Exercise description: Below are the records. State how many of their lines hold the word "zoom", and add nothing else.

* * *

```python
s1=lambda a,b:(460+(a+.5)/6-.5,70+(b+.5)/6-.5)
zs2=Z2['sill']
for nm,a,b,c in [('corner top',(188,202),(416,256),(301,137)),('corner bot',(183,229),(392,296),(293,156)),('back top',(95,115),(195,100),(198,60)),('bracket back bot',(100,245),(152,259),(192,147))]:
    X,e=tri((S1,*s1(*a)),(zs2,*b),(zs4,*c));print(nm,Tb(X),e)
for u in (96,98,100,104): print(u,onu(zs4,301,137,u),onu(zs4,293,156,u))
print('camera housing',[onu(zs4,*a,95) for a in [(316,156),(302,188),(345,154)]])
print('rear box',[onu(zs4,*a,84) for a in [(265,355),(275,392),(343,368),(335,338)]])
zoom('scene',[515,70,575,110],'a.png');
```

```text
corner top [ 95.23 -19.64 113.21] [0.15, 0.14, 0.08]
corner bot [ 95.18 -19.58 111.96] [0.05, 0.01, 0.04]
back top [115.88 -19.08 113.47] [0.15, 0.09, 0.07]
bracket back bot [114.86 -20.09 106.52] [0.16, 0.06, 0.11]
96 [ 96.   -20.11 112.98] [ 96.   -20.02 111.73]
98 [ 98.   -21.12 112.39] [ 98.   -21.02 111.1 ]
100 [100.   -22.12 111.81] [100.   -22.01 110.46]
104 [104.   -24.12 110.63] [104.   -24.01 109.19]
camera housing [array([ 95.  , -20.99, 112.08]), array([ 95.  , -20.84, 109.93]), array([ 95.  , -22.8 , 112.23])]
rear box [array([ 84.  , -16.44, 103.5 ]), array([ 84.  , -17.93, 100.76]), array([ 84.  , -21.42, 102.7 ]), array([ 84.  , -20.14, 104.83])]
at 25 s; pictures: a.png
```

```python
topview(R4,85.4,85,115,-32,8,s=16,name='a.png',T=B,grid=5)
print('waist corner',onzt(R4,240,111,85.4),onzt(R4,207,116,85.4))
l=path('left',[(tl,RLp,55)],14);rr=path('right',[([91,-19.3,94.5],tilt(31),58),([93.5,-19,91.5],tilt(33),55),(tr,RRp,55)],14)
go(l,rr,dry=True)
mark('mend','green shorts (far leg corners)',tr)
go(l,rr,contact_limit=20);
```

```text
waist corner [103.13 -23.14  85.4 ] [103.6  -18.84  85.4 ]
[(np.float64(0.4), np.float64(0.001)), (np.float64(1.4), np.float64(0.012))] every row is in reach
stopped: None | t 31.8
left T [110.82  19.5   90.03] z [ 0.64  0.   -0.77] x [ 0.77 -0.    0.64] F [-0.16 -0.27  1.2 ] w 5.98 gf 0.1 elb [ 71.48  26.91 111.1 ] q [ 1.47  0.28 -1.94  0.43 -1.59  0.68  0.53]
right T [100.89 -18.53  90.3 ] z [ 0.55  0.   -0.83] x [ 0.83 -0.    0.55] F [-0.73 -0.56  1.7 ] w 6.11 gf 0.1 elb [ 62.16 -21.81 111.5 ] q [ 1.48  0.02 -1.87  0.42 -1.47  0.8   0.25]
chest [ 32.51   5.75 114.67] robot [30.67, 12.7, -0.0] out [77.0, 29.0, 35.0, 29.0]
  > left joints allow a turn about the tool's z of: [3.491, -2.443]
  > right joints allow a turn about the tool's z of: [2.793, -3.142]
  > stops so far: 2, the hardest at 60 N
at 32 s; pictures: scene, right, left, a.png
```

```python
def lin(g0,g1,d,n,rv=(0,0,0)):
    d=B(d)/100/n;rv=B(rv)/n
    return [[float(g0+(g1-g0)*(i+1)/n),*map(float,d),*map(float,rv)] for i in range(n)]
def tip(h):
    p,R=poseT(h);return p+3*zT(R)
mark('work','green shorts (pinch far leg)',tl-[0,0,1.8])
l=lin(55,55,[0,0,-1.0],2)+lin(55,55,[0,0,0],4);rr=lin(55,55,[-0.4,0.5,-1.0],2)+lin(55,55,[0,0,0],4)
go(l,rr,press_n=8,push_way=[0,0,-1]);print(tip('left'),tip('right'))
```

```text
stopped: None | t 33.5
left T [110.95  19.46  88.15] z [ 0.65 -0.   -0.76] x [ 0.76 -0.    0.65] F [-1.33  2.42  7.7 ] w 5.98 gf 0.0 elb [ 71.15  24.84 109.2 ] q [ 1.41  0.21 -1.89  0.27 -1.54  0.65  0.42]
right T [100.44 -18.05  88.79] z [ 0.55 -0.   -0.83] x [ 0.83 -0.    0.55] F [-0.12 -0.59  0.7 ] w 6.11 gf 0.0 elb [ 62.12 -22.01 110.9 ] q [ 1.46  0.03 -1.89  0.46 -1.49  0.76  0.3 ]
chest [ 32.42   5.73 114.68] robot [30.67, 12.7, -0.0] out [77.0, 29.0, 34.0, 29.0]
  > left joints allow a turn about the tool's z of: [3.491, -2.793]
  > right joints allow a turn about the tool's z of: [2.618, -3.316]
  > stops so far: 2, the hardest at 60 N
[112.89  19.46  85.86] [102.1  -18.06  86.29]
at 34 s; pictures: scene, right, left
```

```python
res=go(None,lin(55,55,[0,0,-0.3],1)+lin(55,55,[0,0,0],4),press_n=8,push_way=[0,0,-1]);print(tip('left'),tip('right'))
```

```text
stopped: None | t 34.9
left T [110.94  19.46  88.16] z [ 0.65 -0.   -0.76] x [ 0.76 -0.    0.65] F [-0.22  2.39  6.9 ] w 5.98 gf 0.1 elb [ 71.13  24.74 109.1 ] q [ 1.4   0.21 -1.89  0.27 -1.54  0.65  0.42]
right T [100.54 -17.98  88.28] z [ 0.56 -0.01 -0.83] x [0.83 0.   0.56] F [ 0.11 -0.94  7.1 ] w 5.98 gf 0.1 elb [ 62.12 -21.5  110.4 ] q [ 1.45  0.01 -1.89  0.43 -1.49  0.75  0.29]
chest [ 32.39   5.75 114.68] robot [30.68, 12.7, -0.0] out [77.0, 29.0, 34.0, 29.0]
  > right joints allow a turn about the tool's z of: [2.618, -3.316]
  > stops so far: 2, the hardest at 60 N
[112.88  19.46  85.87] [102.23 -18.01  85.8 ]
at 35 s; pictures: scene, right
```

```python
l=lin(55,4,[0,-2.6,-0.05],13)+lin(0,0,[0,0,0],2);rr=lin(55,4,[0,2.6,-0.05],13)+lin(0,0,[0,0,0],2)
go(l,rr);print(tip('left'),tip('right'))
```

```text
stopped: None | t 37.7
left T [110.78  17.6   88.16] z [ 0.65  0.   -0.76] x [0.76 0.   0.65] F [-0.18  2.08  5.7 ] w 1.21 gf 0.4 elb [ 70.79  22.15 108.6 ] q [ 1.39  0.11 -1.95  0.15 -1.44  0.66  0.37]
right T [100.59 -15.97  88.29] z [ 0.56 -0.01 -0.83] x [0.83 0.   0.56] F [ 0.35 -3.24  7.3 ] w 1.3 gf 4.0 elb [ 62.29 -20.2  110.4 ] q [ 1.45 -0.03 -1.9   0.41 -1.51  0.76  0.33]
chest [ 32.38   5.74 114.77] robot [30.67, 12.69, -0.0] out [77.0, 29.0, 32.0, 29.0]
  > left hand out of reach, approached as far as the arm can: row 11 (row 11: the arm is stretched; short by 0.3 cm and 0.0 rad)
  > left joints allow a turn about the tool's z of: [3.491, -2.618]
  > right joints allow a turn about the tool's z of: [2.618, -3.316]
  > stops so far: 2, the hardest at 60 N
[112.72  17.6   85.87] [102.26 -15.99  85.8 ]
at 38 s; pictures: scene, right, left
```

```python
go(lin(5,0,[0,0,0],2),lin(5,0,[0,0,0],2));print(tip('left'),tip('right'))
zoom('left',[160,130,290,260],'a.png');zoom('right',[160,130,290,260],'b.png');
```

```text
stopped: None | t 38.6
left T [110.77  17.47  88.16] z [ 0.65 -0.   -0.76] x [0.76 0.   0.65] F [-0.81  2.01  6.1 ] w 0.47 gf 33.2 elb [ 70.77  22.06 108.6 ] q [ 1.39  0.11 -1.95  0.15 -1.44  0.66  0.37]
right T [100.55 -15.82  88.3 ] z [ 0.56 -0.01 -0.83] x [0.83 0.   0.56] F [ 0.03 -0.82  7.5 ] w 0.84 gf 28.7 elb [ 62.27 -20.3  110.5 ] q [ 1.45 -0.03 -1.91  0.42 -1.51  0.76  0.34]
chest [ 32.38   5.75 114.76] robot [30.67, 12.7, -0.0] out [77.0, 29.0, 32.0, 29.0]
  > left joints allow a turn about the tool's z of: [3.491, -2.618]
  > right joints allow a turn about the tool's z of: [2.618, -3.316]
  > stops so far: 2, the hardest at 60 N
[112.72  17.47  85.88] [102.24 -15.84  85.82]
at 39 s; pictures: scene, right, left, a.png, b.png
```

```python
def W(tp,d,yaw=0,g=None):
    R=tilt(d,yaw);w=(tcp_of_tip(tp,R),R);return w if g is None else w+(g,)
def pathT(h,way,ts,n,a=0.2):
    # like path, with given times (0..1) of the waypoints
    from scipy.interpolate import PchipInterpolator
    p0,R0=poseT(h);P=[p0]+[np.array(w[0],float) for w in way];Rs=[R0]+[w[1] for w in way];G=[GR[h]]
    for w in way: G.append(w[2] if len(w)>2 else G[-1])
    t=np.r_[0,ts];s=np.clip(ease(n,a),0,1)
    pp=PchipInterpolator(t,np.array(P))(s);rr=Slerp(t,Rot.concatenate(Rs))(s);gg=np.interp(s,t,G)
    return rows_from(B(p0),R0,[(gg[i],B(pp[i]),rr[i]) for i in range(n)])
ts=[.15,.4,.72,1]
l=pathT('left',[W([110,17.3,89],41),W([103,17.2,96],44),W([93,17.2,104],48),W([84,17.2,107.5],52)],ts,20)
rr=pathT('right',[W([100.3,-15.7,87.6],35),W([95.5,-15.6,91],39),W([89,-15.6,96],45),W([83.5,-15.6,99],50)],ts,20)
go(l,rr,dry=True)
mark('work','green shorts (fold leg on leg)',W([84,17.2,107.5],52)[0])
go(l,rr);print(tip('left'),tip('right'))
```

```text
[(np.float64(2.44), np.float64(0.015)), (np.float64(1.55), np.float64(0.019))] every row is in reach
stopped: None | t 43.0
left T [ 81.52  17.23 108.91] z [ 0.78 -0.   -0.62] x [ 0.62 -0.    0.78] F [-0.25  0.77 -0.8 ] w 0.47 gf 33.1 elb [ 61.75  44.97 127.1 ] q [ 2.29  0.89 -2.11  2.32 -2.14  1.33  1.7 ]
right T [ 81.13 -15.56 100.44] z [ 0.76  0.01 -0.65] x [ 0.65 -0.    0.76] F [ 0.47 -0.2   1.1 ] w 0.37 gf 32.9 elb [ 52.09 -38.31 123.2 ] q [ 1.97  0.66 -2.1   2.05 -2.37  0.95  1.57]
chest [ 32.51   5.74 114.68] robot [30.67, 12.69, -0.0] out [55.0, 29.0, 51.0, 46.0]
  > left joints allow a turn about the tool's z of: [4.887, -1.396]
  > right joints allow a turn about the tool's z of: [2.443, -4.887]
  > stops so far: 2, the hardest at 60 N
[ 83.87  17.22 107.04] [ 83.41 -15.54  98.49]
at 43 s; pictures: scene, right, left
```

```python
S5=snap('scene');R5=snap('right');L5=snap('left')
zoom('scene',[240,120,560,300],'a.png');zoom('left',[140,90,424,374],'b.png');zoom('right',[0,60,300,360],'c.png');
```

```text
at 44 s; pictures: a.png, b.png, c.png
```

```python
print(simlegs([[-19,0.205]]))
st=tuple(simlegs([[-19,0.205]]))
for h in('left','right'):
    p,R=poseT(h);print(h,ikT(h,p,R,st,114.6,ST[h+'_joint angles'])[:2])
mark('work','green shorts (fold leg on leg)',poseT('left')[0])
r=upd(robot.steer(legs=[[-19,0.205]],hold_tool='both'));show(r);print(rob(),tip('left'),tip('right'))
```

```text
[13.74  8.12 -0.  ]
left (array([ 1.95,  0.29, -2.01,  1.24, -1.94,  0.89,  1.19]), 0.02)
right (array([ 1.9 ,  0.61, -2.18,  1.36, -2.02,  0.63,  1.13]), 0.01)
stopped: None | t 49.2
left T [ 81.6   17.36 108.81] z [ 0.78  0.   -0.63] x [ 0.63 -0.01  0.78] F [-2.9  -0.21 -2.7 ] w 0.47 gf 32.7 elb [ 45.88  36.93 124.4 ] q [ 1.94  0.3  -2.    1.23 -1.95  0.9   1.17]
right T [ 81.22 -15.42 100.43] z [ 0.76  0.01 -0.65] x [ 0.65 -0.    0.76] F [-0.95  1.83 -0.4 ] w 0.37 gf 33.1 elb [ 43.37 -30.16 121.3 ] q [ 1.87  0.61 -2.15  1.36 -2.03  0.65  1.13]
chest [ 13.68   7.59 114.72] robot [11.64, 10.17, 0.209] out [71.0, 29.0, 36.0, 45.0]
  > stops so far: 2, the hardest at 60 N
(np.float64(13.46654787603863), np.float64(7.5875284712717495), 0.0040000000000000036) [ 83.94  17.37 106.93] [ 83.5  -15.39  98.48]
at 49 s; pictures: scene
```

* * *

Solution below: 3